In fact, Kim's claim of double ownership is doubly wrong: neither noteholders nor depositors of loose coin owned — that is, possessed a good title to — the cash to which their claims entitled them. Instead, as both the common-law bagging rule and its Continental counterpart, the concept of a depositum irregulare, made perfectly clear, whatever actual cash the banker retained that had originally come to him in the form of loose coin belonged to the banker alone.

Although Kim devotes many pages, in several different (if similar) articles, to embellishing and repeating his "trust scheme" argument, by doing so he merely succeeds in making it all the more evident that he has completely misunderstood the English common law of property in money. Moreover he has managed to do so despite drawing on the works of scholars like James Rogers Stevens and Benjamin Geva (though not David Fox), the plain language of which cannot possibly have misled him.

So, what happened? The answer is that, when it comes to the specific question of the ownership of coins handed over to a banker, Kim leans, not on such highly reputable legal historians, but on — hold on to your hat! — Murray Rothbard & Company, whose distortions he appears to have swallowed hook, line, and sinker!

Kim's debt to the Rothbardians is particularly clear in his assertions to the effect that goldsmith banking was "self-contradictory":

Goldsmith-bankers' deposit-taking was self-contradictory because it was simultaneously a loan contract and not a loan contract. Because deposits were repaid on demand, the ownership of deposits practically remained in the hands of depositors. But bankers lent deposits at their own discretion and in their own names, and they attained and retained the ownership of the loans.

But there's no contradiction. Notwithstanding what Rothbard and some of his devotees have written, as soon as depositors handed their loose coins over to a banker, that banker became the owner of the coins, while the depositors ceased to own them, either legally or "practically." What the depositors now "owned" was, no longer a certain set of coins, but a contractual right to demand an equivalent sum, whether after a particular term or on demand. Likewise the banker, upon lending coins received on deposit, though he certainly owns the loan itself — meaning the right to a future payment of principal and interest — ceases to own the lent coins. In short, the coins themselves never have but a single "exclusive" owner.

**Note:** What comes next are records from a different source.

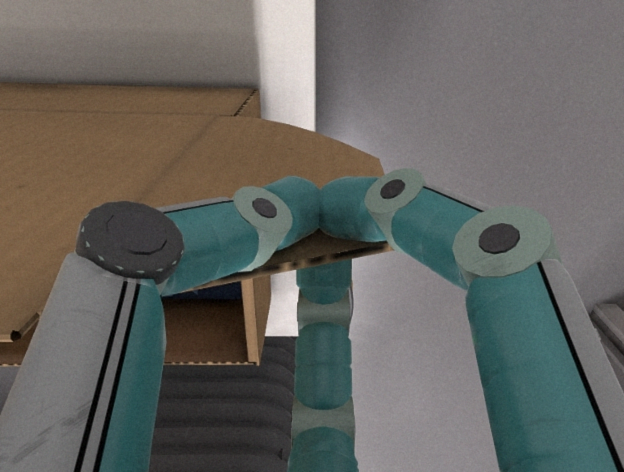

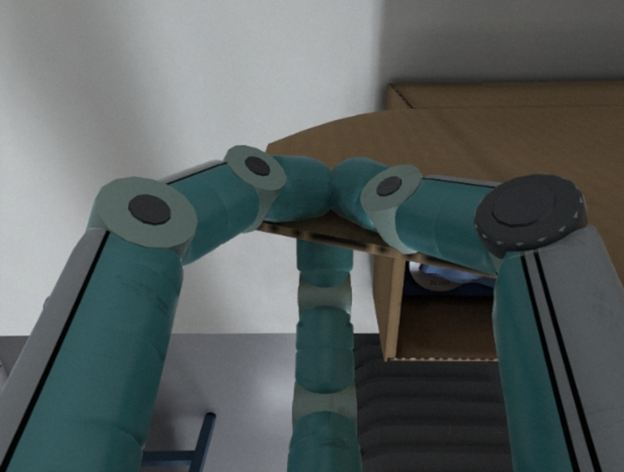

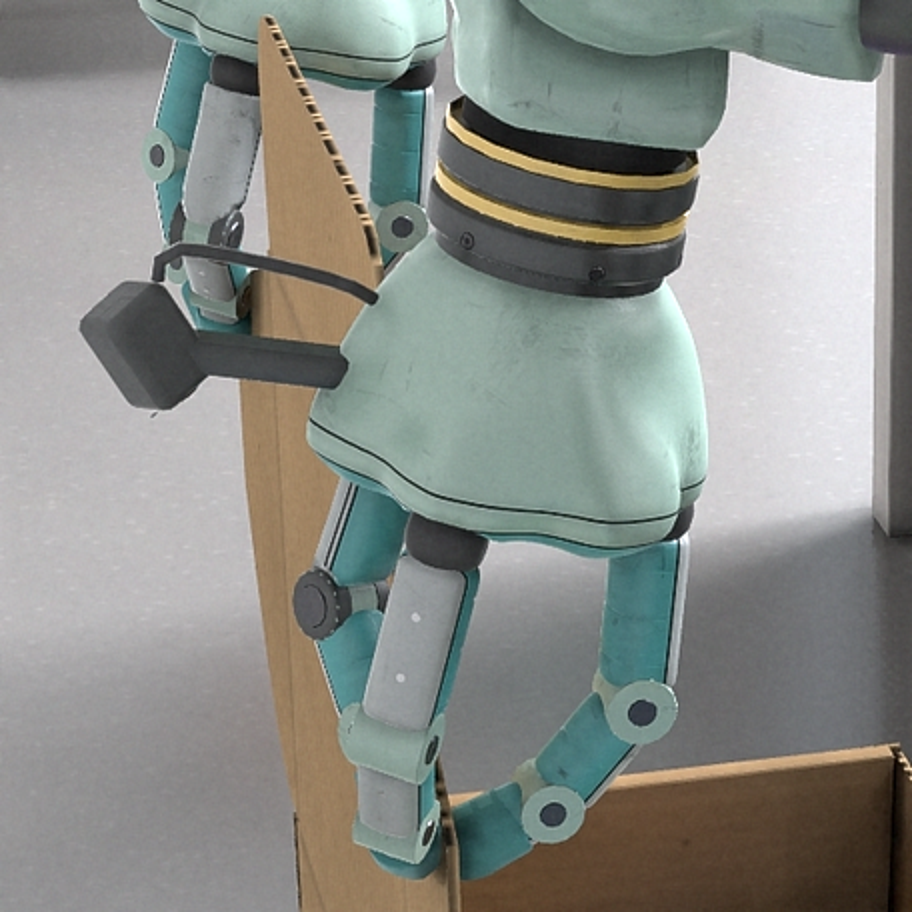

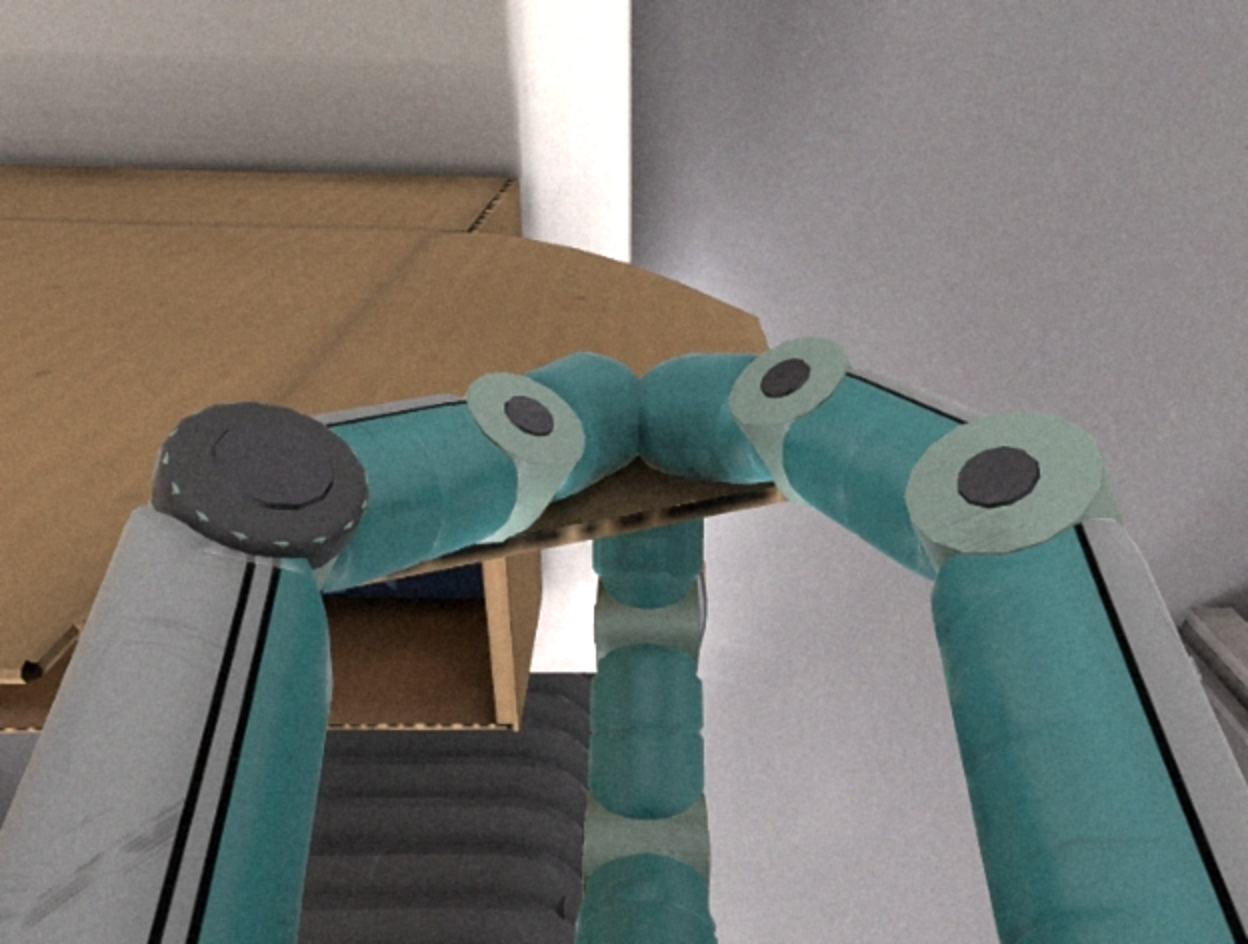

When Kim appears to muster more qualified authorities in support of his "double ownership" thesis, he does so by quoting from them selectively and misleadingly.  Consider the following passage:

As legal theorist Benjamin Geva rightly argues, "Fungibility of money…explains the depository's right to mix the deposited money instead of keeping it separate.  It does not necessarily explain the depository's right to use the money." A depository is still required to keep an equivalent amount of money deposited.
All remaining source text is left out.